Тут Воина Афанасьевича и осенило.
Он понял, в чем его спасение.
Ведь государевы послания, написанные затейным письмом, отец Миколай ему вернул. Так не попытаться ли продать их еще раз, кому-то иному? Тем более что плата за первую продажу выражалась лишь в месте покоевого и жалованье. Пораскинув умишком, Воин Афанасьевич догадался наконец, отчего не получил за послания настоящей цены. Кому-то выгодно было держать его в покоевых, не давая ходу вверх, к государственным делам, чтобы он охотно согласился на любое предложение, пусть хоть в Россию вернуться! А если совсем станет плохо, то и веру поменять. Недаром же хитрый отец Миколай католичество свое столь красиво нахваливал. Не звал, не принуждал, а потихоньку к мысли подводил…
Нужно было всю осень, зиму и весну потратить неведомо на что для того, чтобы наконец разозлиться, а от злости поумнеть!
– Ну и я, стало быть, буду ее за ручку держать, – пообещал пану Янеку Воин Афанасьевич. – Невелика наука…
– Ты же видел, как я к ней подходил, как кланялся? Вот и ты так же подойдешь. И скажешь приятное – что-де сияет весеннее солнышко, но ярче блещут ее милые глазки, это же совсем просто! – наставлял пан Мазепа. – Я сам сколько раз про милые глазки говорил! Всем нравится! А теперь скажи, друг любезный, прямо: хочешь ли с ней спать? Или для начала тебе бы со знатной пани просто поговорить научиться?
– Хочу.
– Что ж молчал?
– Стыдно было…
– В твоем отечестве странные понятия о том, что стыдно. Не беспокойся, ты от этих понятий теперь быстро отвыкнешь. Долго ты за них держался, но вот пришла пора прощаться. Ступай, ступай, обойди галерею, пока она не ушла. И все мне потом расскажешь.
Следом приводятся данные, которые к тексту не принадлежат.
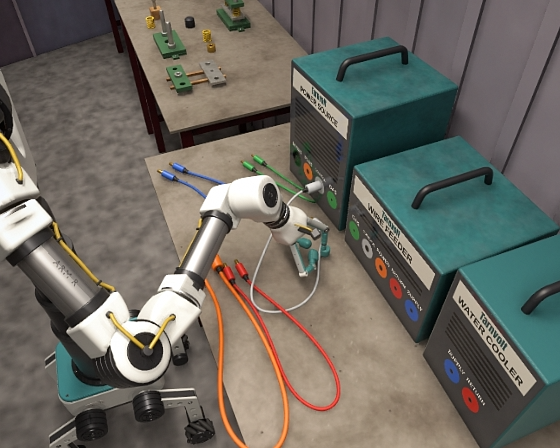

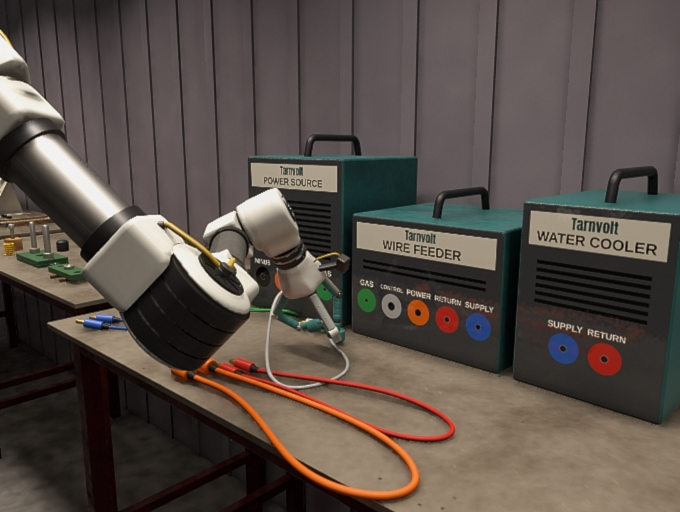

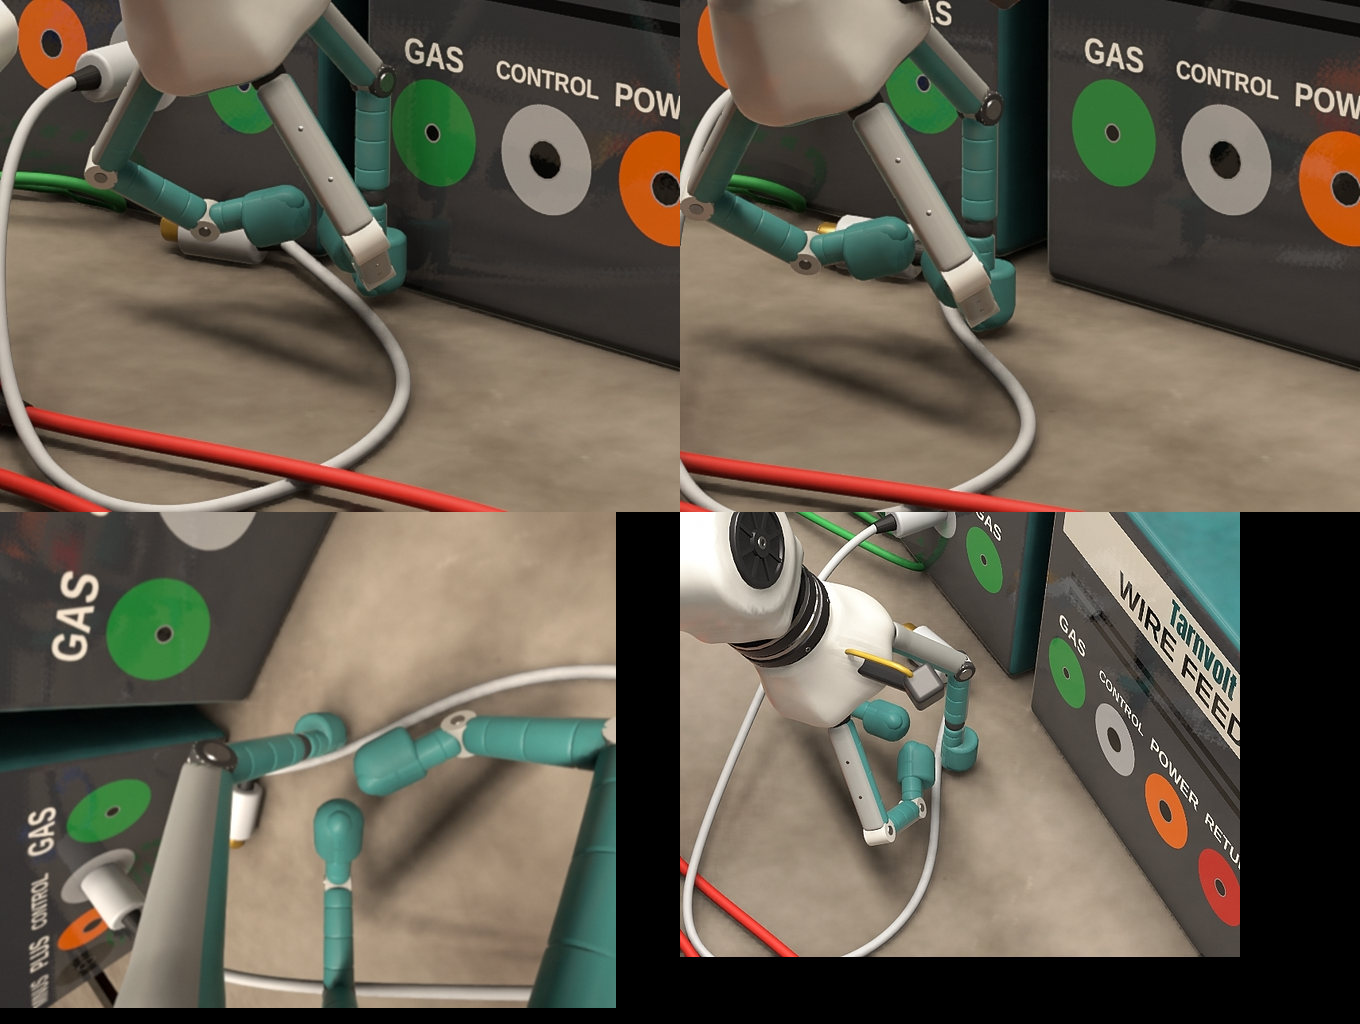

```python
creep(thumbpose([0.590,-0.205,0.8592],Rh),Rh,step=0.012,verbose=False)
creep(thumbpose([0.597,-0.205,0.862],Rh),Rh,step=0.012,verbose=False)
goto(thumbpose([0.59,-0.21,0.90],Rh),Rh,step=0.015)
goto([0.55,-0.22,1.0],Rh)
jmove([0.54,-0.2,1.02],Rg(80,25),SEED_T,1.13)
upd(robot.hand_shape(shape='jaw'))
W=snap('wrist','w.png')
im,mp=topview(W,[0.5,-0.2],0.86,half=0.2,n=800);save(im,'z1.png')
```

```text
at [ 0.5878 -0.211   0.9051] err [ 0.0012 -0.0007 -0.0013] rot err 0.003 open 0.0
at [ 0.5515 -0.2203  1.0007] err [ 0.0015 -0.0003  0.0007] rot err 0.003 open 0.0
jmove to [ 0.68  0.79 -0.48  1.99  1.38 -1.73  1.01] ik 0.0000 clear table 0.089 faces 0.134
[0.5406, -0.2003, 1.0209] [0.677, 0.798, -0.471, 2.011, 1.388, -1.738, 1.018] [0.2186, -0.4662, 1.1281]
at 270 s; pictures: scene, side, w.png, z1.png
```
Воин Афанасьевич не знал, что кроткого, слабого и миролюбивого человека опасно доводить до состояния, когда он уже не отличает добро от зла. Один побег сгоряча он уже совершил. А теперь следовало подготовиться разумно и основательно, выбрать такой двор и такого монарха, чтобы оценил по достоинству…
Пока шел по галерее – размышлял, как быть с Васькой Чертковым. Васька – приятель, Васька – свой. Но он же, Васька, словно камень на шее, потому что сам себя прокормить не в состоянии.
Странным образом отцовские рассуждения о том, как вести себя с ненадежными союзниками, лежали в голове чуть ли не год наподобие зерна, а теперь взяли да и проросли, дали всходы.
Воин Афанасьевич отнюдь не был дураком. Игра в шахматы, где ставятся противнику хитрые ловушки, тоже его многому научила. Просто он оказался не в меру доверчив – ждал, ждал, пока его вознаградят, и не сразу понял, что вместо награды его хотят отправить обратно в Россию, да еще и вынуждают принять такое решение добровольно.
– А шиш вам… – пробормотал он, уже приближаясь к Пасеку и Анриэтте.
Он честно произнес то, чему научил пан Янек, и даже прикоснулся холодными пальцами к ее руке. Взгляда Анриэтты он пока что избегал. А она, сильно удивленная такой отвагой, быстро оглядела окрестности и заметила на той стороне двора наблюдающего пана Янека. Вывод был прост: сама она этому чудаковатому воеводскому сыну не нужна, просто пан Янек таким образом посылает некое сообщение пану Пасеку, то ли предупреждает, то ли назначает встречу, бес их разберет.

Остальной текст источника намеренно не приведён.